Sans que personne ne le voie clairement, les cheminots sont à la source d'un désordre français majeur, qui déstabilise l'ensemble du champ social. La préparation du rail européen passe en effet par la conclusion d'une sorte de convention collective à l'échelle de l'Union, beaucoup moins favorable que le statut accordé aux salariés de la SNCF. Bloqués pendant des années par un syndicalisme que la SNCF a protégé, les cheminots français découvrent peu à peu qu'ils ne seront plus seuls à utiliser les rails financés par le contribuable. Ce réveil salutaire mais douloureux perturbe en profondeur le paysage social français.

 

Le risque d'un statut européen

On ne le dit pas assez, mais les innombrables grèves qui se succèdent à la SNCF, en ordre dispersé, protestent toutes contre la négociation d'une convention collective nationale du rail qui remettra en cause le statut des salariés de la SNCF. Ceux-ci vivent en vase clos, depuis 1936, à l'abri de leurs petites combinazioni syndicales et font, depuis des années, l'autruche face à l'imminente ouverture du rail à la concurrence. L'ouverture du transport ferroviaire de voyageurs à la concurrence arrive. Cette salutaire introduction permettra de secouer le cocotier des rigidités de la Vieille Dame nationale.

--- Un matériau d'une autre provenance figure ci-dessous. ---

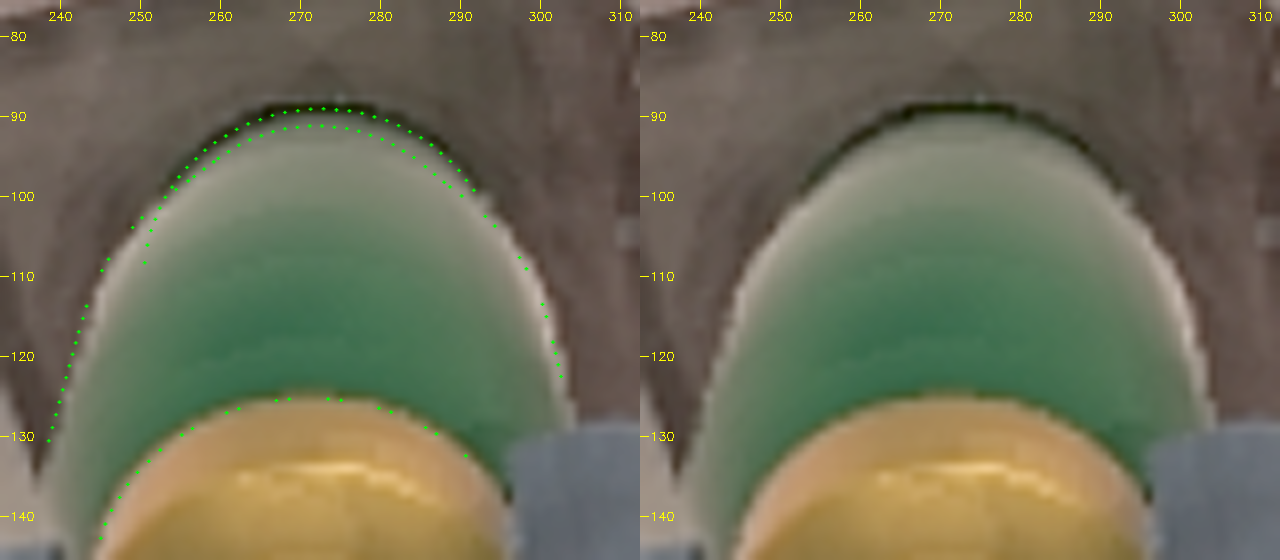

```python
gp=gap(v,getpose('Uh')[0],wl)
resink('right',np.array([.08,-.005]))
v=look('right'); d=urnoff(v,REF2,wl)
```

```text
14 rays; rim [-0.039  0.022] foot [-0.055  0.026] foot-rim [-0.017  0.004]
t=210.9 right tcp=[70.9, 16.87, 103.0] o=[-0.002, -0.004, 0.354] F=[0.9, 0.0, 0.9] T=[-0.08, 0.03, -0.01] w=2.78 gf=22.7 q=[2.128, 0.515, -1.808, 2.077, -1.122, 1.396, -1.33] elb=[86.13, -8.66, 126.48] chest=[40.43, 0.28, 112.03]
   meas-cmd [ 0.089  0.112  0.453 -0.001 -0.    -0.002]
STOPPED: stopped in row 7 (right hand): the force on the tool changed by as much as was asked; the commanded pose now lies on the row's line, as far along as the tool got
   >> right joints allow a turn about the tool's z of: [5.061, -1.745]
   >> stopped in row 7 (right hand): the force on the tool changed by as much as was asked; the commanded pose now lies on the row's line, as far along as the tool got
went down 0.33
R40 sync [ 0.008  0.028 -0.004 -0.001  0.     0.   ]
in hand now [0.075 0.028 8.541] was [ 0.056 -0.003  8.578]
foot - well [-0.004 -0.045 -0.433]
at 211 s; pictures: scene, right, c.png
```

Elle ne va évidemment pas sans susciter un puissant tir de barrage. Pourtant, le mouvement paraît inéluctable: il est désormais incontournable que la branche du rail existe et dispose d'une convention collective moins contraignante que le statut de la SNCF. Les syndicats français l'ont bien compris: les avantages que la «bête SNCF» leur donne depuis des années touchent à leur fin. Les entreprises ferroviaires qui pourront assurer du transport de voyageurs dans quelques années en France pourront recruter sous des conditions moins favorables que la SNCF.

La seconde mort de la Libération

Historiquement, les syndicats ont pu justifier les avantages extravagants (dont la retraite à 50 ans) qu'ils pouvaient revendiquer au nom de la Libération et des prix qu'on lui prêtait. Personne n'a en vérité jamais vérifié attentivement si la légende forgée au sortir de la guerre sur l'engagement patriotique des cheminots se justifiait. Mais la conviction intime régnait: sans eux, la France n'aurait été ni vainqueur ni libre en 1945.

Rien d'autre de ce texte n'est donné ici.